The concept of self-healing CFRP has been developed and demonstrated for four point bend flexural testing. Laminates with resin filled HGF at two different fibre spacings (70 𝞵m and 200 𝞵m) were shown to provide recovery in flexural strength due to self-healing. It is noted, however, that in this demonstration the healing process used an un-optimised resin system employed in a most favourable manner, i.e. premixed and allowed to infiltrate damage at raised temperature, to eliminate the problems of stoichiometric mix sensitivity and resin viscosity on damage infiltration.

Intra-ply shear cracks and delaminations during an impact event cause HGF fracture and the release of healing resin into the interconnected damage sites. There is evidence to suggest that if crack faces separate by more than 30 𝞵m the capillary forces may not be sufficient, or  there may be insufficient resin volume released, to fully infiltrate the damage site.

The optimum flexural strength recovery was for self- healing CFRP with HGF at 70 𝞵m spacing. This configuration achieved 97% of the undamaged state and 89% of the baseline laminate performance.
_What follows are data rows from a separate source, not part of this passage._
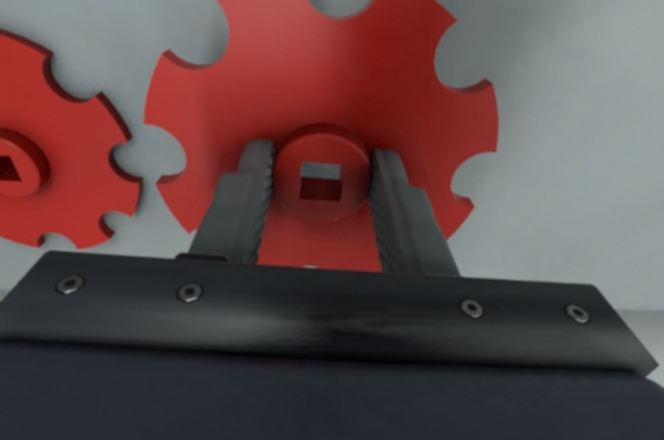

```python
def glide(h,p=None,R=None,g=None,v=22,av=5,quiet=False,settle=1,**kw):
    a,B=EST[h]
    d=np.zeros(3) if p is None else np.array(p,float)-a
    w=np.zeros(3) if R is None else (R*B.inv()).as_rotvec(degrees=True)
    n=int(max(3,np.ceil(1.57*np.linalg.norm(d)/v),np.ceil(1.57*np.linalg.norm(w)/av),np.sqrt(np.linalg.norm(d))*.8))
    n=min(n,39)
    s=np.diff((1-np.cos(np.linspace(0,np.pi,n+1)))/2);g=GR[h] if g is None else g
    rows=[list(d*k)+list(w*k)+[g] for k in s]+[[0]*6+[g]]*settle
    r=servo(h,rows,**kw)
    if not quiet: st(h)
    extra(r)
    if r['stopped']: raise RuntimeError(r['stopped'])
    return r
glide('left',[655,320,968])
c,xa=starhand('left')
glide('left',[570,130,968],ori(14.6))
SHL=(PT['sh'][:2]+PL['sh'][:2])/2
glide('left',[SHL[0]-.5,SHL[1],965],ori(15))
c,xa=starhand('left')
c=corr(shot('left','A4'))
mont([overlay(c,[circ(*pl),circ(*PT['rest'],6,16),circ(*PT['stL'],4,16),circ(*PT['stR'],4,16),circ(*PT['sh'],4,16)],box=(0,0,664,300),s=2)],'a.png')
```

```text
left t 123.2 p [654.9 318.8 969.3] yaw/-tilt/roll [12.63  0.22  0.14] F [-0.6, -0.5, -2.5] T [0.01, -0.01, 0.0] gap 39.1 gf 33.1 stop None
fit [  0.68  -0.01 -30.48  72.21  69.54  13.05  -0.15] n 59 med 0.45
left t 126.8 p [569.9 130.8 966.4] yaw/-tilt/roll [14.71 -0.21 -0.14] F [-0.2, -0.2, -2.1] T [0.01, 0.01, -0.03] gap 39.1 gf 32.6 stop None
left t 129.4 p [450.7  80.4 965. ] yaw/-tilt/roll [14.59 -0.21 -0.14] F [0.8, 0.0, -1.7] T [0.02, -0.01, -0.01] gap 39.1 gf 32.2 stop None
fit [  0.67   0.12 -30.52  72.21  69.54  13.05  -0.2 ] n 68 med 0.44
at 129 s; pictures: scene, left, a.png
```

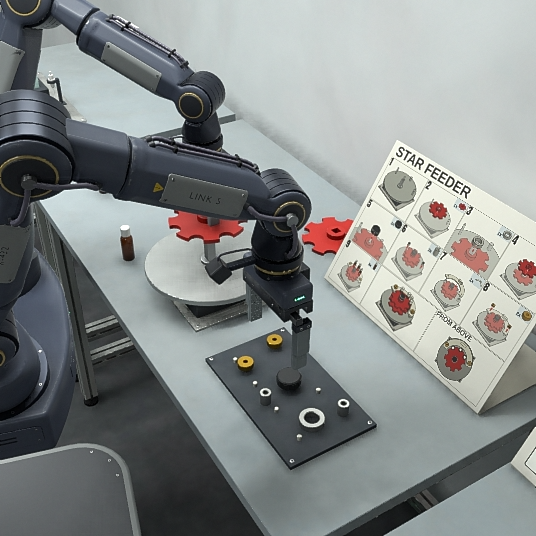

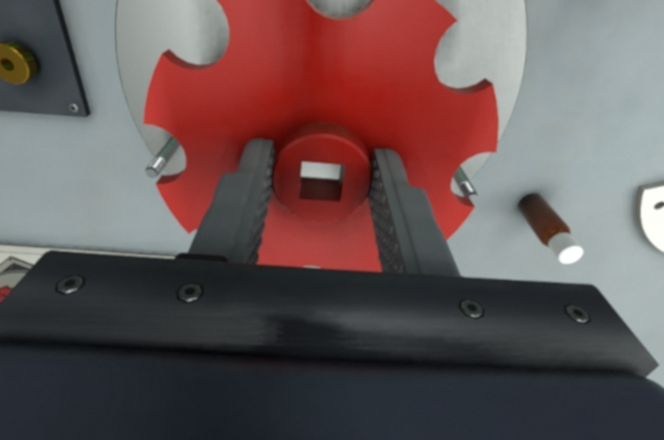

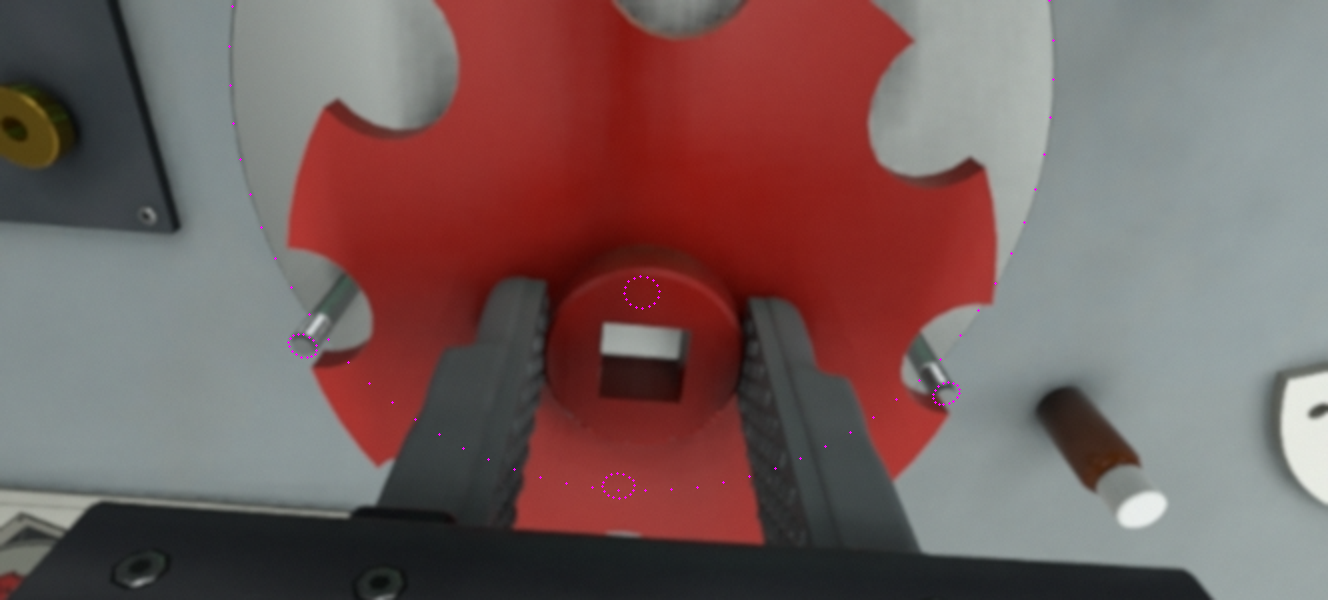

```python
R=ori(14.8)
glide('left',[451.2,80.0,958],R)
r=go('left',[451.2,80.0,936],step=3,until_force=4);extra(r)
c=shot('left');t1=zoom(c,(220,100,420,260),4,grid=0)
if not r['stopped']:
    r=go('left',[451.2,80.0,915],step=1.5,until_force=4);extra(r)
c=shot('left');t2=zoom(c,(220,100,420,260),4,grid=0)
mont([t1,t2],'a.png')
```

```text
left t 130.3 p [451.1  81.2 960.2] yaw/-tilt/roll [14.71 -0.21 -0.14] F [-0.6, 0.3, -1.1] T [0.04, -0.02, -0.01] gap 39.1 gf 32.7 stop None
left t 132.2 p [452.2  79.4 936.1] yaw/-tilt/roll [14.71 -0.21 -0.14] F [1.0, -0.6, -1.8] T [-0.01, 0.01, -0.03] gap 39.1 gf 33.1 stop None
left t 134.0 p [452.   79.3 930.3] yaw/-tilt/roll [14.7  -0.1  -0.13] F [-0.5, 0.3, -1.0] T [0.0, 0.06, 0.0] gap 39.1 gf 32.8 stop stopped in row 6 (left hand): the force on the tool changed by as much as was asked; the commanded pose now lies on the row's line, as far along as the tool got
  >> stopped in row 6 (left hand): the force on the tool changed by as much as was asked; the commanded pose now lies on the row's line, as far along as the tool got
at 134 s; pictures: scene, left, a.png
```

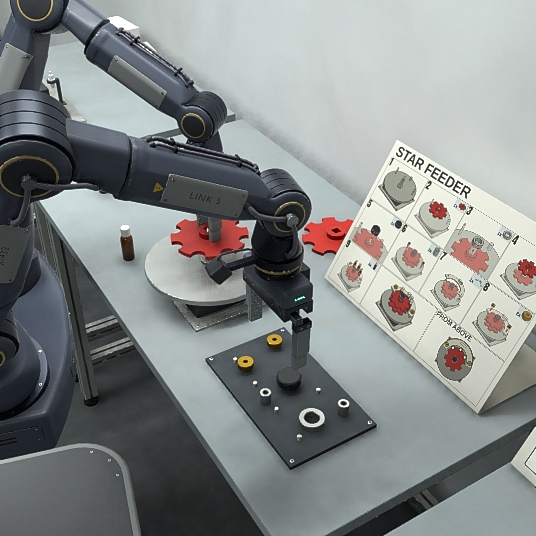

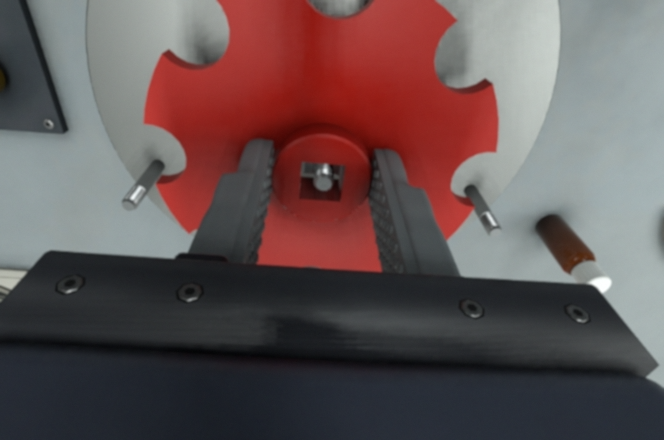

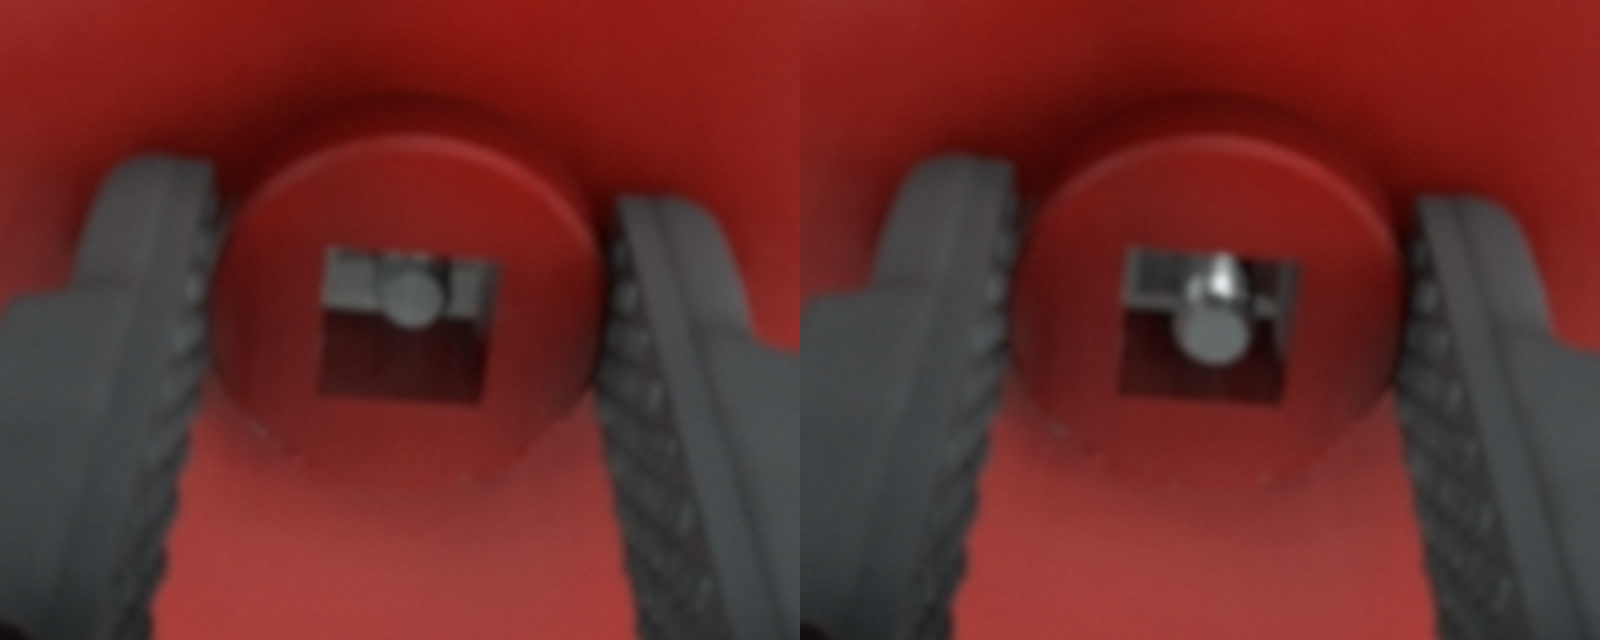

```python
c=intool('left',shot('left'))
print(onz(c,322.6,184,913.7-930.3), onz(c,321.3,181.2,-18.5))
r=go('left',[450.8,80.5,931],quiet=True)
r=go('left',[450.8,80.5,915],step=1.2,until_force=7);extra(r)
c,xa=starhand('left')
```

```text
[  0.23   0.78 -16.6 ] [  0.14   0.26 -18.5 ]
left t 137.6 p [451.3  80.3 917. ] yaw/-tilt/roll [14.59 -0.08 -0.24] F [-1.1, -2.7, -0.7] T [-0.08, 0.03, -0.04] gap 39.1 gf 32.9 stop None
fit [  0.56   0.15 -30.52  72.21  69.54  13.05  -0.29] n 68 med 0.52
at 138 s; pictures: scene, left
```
However, this fibre spacing resulted in significant disruption to the host laminate fibre architecture and consequently a large reduction in initial mechanical properties.

A reduction in scatter is evident for the flexural strength of the healed samples observed in Table 1. Although there is no evidence that the healed samples have experienced a different failure mode, the action of healing has produced a more stable and predictable failure.

Future work will use an instrumented drop-weight impact tester to create a more realistic damage condition within the material and apply compression after impact (CAI) testing in order to achieve a more rigorous assessment of the effects of HGF on the host laminate and the subsequent healing performance.